Friday, January 13, 2017

Numbers 9:7 And those men said unto him, We are defiled by the dead body of a man: wherefore are we kept back, that we may not offer an offering of the LORD in his appointed season among the children of Israel?



The Passover was the annual Hebrew festival on the evening of the 14th day of the month of Niṣan, the first month of the Jewish calendar. The Passover was first celebrated in Egypt (Exodus 12:1-51). This feast was instituted by God to commemorate the deliverance of the Israelites from Egyptian bondage, and the sparing of their firstborn, when the destroying angel smote the first-born of the Egyptians (Exodus 12:13). It was primarily a commemorative ordinance, reminding the children of Israel of their deliverance out of Egypt. God had given particular orders for the keeping of this Passover. All Israel were to keep the Passover.

But certain questions arose because there were certain men who were defiled by being in contact with a dead body which rendered them unclean and could not keep the Passover (Numbers 9:6). Those men came to Moses, and asked, “We are unclean through touching a dead body. Why are we kept from bringing the LORD's offering at its appointed time among the people of Israel?” (Numbers 9:7, ESV).

Those men were unclean by reason of coming into contact with a dead body. Probably they had just buried a loved one. But they desired to keep the Passover. We can feel their earnest begging to Moses: “Please, let us keep the Passover. There must be a way. Please help us.”

The Lord’s Supper is the anti-type of the Jewish Passover feast. As the Jewish Passover remembers their deliverance from bondage in Egypt, the Lord’s Supper is given in remembrance of Christ’s sacrifice for us which deliver us from the bondage of sin (1 Corinthians 11:23-25).

Note that those men complained that they were kept back from offering to the Lord. They did not complain of the law as unjust, but lamented their unhappiness that they fell under the restraint of it at this time, and desired some expedient might be found out for their relief. They wanted earnestly to keep the Passover. Yet, today, for whatever reason only known to them, some Christians would forsake the Lord’s Supper by staying away from worship with the saints (Hebrews 10:25). How different is their attitude from those men in Numbers 9:6.
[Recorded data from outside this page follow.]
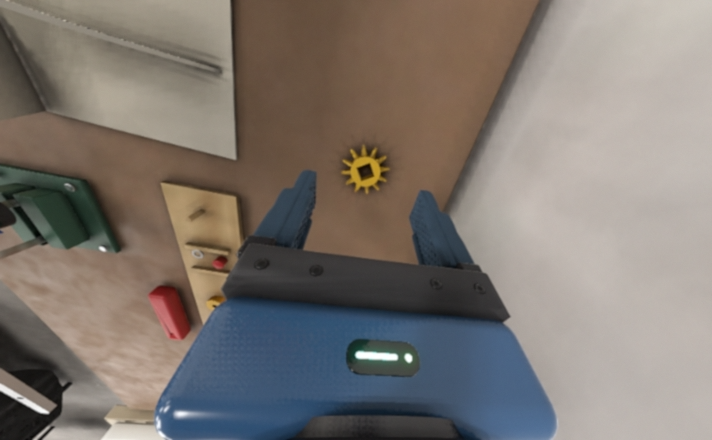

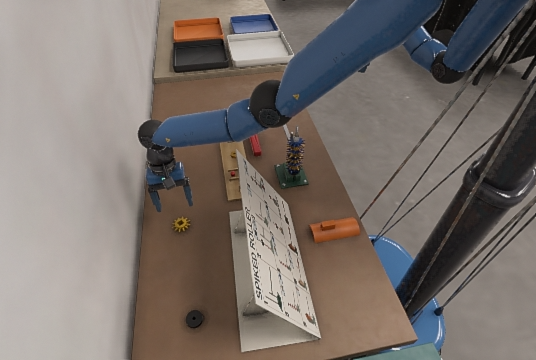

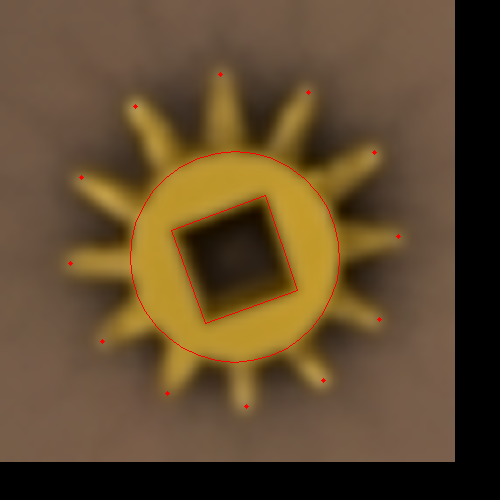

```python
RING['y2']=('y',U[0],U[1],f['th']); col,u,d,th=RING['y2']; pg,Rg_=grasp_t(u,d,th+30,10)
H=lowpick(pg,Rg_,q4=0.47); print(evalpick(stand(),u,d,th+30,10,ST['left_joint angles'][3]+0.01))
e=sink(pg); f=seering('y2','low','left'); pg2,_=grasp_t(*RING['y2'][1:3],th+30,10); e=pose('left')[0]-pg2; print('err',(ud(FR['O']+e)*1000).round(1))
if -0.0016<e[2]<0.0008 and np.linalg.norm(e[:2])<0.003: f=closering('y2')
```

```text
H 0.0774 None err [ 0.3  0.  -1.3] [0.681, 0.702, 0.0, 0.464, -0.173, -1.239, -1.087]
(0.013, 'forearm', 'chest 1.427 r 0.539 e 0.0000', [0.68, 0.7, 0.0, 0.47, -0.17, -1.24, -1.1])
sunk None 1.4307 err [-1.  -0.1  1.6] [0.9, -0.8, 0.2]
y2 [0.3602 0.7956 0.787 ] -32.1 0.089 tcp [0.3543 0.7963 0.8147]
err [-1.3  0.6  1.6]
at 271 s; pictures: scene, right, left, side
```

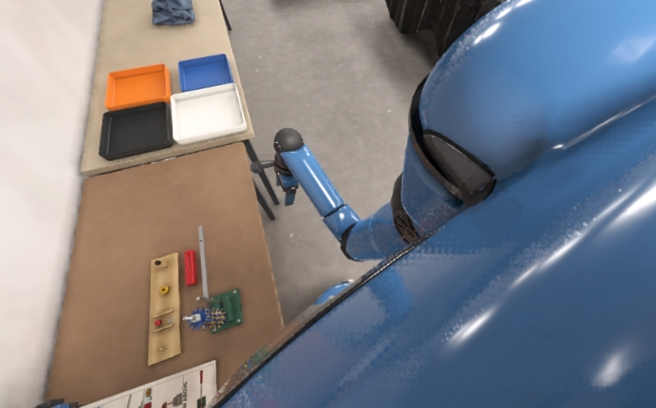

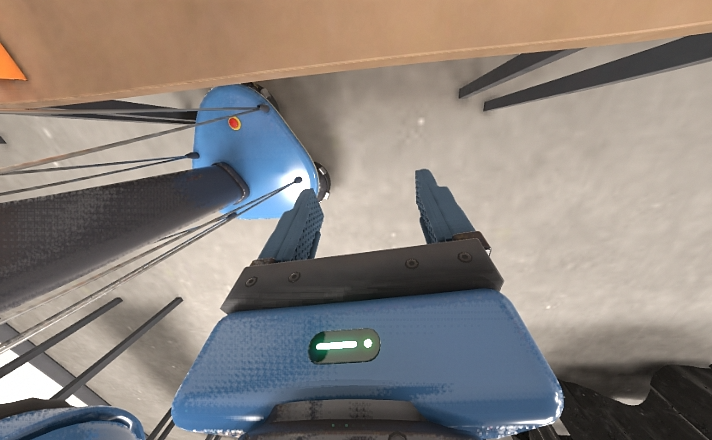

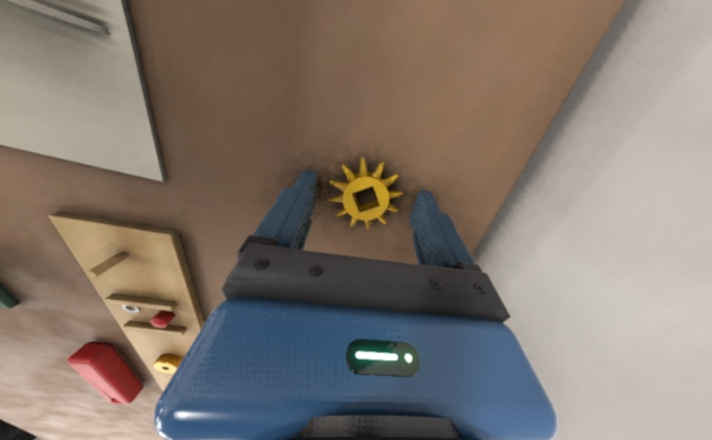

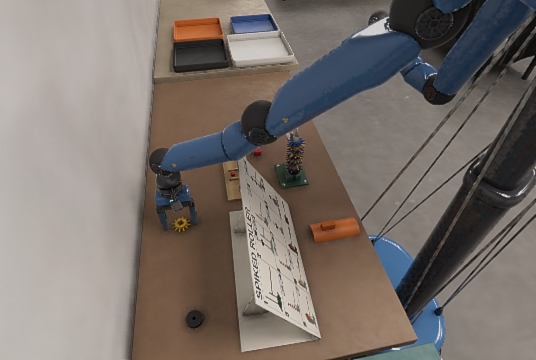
Those men wanted very much to observe the Passover but were prevented, but these Christians today have every opportunity to observe the Lord’s Supper but choose to miss it. The message they are sending across is they do not think the sacrifice of the Lamb of God was a big deal. The writer of Hebrews wrote: “They crucify to themselves the Son of God afresh, and put him to an open shame” (Hebrews 6:6).

To “put him to an open shame,” literally means, “make a public example of” Christ, as if He was guilty of the crime as charged by His accusers and therefore, was worthy of the punishment. The innocent Lamb of God becomes a guilty lamb that deserves to be slain.

One of the reasons given for Christians to congregate together on Sundays was “to break bread” (Acts 20:7). It denotes an action that is purposeful, deliberate, necessary, and obligatory. Christ is our Passover Lamb that has been sacrificed for us (1 Corinthians 5:7; John 1:29); do you desire to remember His sacrifice?

Let us have that kind of desire and earnestness to desire the Lamb of God on the first day of the week: “This cup is the new testament in my blood: this do ye, as oft as ye drink it, in remembrance of me” (1 Corinthians 11:25). Do you desire to remember the great sacrifice of our Lord Jesus?

I close with the lyrics of this wonderful hymn, Lamb of God. May we always desire the Lamb of God!

Your only Son, no sin to hide
But You have sent Him from Your side
To walk upon this guilty sod
And to become the Lamb of God

Your gift of love, they crucified
They laughed and scorned Him as He died
The humble King, they named a fraud
And sacrificed the Lamb of God

I was so lost, I should have died
But You have brought me to Your side
To be led by Your staff and rod
And to be called a lamb of God

Chorus:
Oh, Lamb of God, sweet Lamb of God
I love the holy Lamb of God
Oh, wash me in His precious blood
My Jesus Christ, the Lamb of God


Jimmy Lau
Psa 119:97  Oh how love I thy law! It is my meditation all the day.